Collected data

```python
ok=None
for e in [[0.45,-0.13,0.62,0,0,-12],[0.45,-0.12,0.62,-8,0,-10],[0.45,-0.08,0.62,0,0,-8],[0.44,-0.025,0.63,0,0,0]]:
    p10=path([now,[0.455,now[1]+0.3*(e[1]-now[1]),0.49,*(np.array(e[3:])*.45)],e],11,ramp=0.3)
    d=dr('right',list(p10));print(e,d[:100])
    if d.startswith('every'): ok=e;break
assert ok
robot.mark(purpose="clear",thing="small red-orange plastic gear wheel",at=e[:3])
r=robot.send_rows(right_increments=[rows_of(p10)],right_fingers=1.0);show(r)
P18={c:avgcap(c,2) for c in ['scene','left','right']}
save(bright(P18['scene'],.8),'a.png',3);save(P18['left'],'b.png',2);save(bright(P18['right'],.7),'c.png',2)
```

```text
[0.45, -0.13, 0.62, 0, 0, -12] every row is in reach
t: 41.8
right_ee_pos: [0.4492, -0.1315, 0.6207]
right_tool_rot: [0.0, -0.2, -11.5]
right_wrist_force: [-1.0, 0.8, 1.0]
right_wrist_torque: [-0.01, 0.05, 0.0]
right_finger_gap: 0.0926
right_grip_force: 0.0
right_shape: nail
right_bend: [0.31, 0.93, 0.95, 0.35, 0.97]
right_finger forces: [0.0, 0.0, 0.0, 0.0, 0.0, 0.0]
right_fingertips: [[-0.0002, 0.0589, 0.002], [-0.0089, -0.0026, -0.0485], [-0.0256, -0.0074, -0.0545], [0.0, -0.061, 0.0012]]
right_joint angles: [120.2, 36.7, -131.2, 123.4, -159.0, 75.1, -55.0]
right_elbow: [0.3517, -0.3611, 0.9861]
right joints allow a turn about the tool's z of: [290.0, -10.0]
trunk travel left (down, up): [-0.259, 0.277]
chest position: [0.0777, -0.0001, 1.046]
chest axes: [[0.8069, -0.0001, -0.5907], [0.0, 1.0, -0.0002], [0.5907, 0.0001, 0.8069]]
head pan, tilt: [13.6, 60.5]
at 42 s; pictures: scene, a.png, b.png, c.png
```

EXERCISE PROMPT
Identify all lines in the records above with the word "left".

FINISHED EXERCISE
P18={c:avgcap(c,2) for c in ['scene','left','right']}
save(bright(P18['scene'],.8),'a.png',3);save(P18['left'],'b.png',2);save(bright(P18['right'],.7),'c.png',2)
trunk travel left (down, up): [-0.259, 0.277]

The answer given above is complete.